Reinke-Raum

Reinke-Raum
Stimmlippe beim Blick in den Kehlkopf
Blick auf den Kehlkopf. 1=Stimmlippe, 2=Taschenband, 3=Epiglottis, 4=Plica aryepiglottica, 5=Aryhöcker, 6=Sinus piriformis, 7=Zungengrund
Blick auf die Stimmlippen beim intubierten Patienten

Die Stimmlippen (auch: Stimmfalten) sind paarige schwingungsfähige Strukturen im Kehlkopf. Sie sind ein wesentlicher Teil des stimmbildenden Apparates (Glottis) des Kehlkopfes, bestehend aus der von Epithel überzogenen Stimmfalte, dem eigentlichen Stimmband (Ligamentum vocale), dem Musculus vocalis und den Aryknorpeln jeweils beider Seiten. Die Stimmlippen werden beidseits bei der Phonation (Stimmgebung) durch Anblasen aus dem Brustkorb in Schwingungen versetzt (Bernoulli-Effekt) und bilden so den Primärschall der Stimme.

Inhaltsverzeichnis

Aufbau und Funktion

Der Spalt zwischen den Stimmlippen wird als „Stimmritze“ (Rima glottidis) bezeichnet. Die hinteren Enden der Stimmlippen sind mit den beiden Stellknorpeln (lat. Cartilago arytaenoidea, Mz. Cartilagines arytaenoideae) verbunden, welche die Stellung der Stimmlippen zueinander regulieren. Beim Atmen sind die Stimmlippen weit geöffnet, wodurch die Stimmritze eine charakteristische dreieckige Form erhält. Die Weite der Stimmritze bzw. der Grad ihrer Konstriktion sind für die Artikulation von Sprachlauten bedeutend. Durch den Musculus vocalis kann eine Änderung der Stimmlippenspannung und der Stimmlippendicke erreicht werden. In Verbindung mit dem Musculus cricothyreoideus, der ebenfalls die Spannung und Länge der Stimmlippen ändert, entsteht ein sensibler Regelkreis, mit dessen Hilfe die Lautstärke und Tonhöhe der menschlichen Stimme geregelt wird. An diesem Regelkreis ist noch eine Reihe weiterer Muskeln in unterschiedlicher Ausprägung beteiligt.

Über den Stimmlippen finden sich beidseits die Taschenfalten (Plicae vestibulares), die auch „falsche Stimmbänder“ genannt werden. Unter bestimmten krankhaften Bedingungen werden die Taschenfalten zur Stimmbildung verwendet, was eine rau und gepresst klingende Stimme zur Folge hat (Taschenfaltenstimme).

Wenn eine Opernsängerin einen besonders hohen Ton anstimmt, öffnen und schließen sich die Stimmlippen öfter als 1000 mal in der Sekunde. Wenn die Stimme durch einen Glottisverschluss (auch kurzfristiger Kehlkopfverschluss) unterbrochen wird, entsteht ein Knacklaut, so zum Beispiel vor "u" in "beurteilen" und vor allen Vokalen im Anlaut, wie in "aber".

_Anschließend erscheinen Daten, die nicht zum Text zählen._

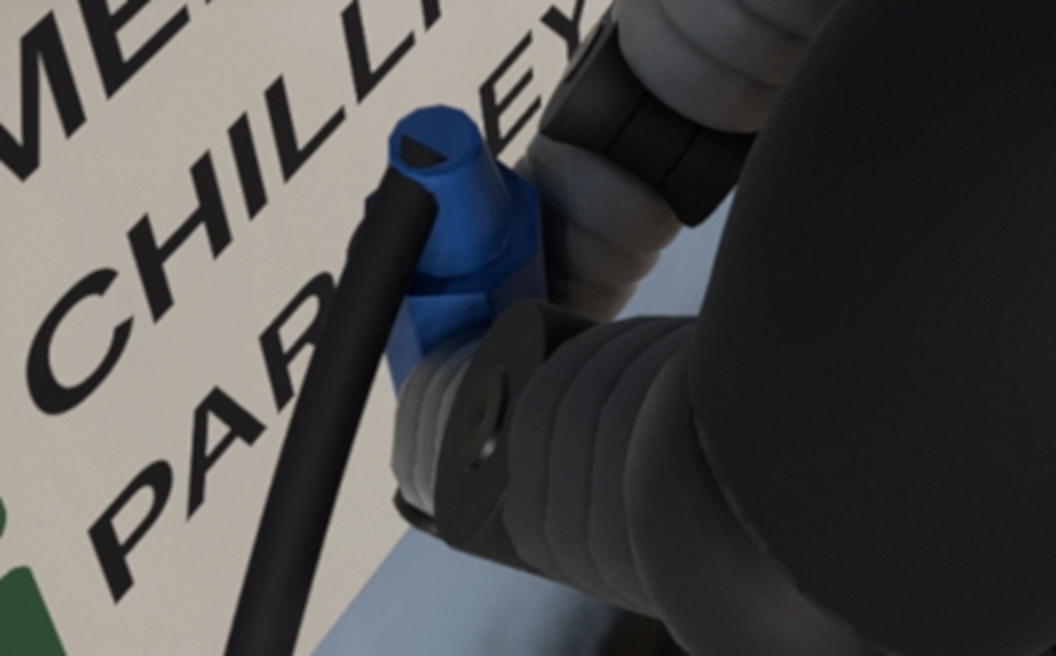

Die Stimmbänder können mit einem Kehlkopfspiegel oder einem Laryngoskop untersucht werden. Bei der Kehlkopfspiegelung kann durch Verwendung eines Stroboskopes der Schwingungsablauf der Stimmbänder beurteilt werden. Zur funktionellen Untersuchung können mit einem Laryngographen die Stimmbandschwingungen aufgezeichnet werden.

Gewebeaufbau

Abb. 4: Schematische Darstellung einer Stimmlippe im Querschnitt
Abb. 5: Bewegung der Stimmlippen in der Modalfunktion

Die Stimmlippen haben einen schichtförmigen Aufbau. Die Basis bildet der Stimmmuskel (Musculus vocalis), darüber liegt die an elastischen Fasern reiche Lamina propria. Sie bildet vom Schildknorpel bis zum Aryknorpel eine bandartige, dem Musculus vocalis aufliegende Struktur, das Ligamentum vocale, das eigentliche „Stimmband“. Die Oberfläche der Stimmlippen und die Innenseite der Aryknorpel ist von einer Schleimhaut (Mucosa) mit einem geschichteten Plattenepithel bedeckt, im Gegensatz zum übrigen Kehlkopf, der von einem Flimmerepithel ausgekleidet ist. An der Stimmlippenoberfläche besteht zwischen Epithel und Bindegewebe ein schmaler Zwischenraum, Reinke-Raum genannt, der eine Verschiebung des Epithels gegenüber dem Bindegewebe ermöglicht (Randkantenverschiebung). Eine (krankhafte) Ansammlung von gallertiger Flüssigkeit im Reinke-Raum wird als Reinke-Ödem bezeichnet.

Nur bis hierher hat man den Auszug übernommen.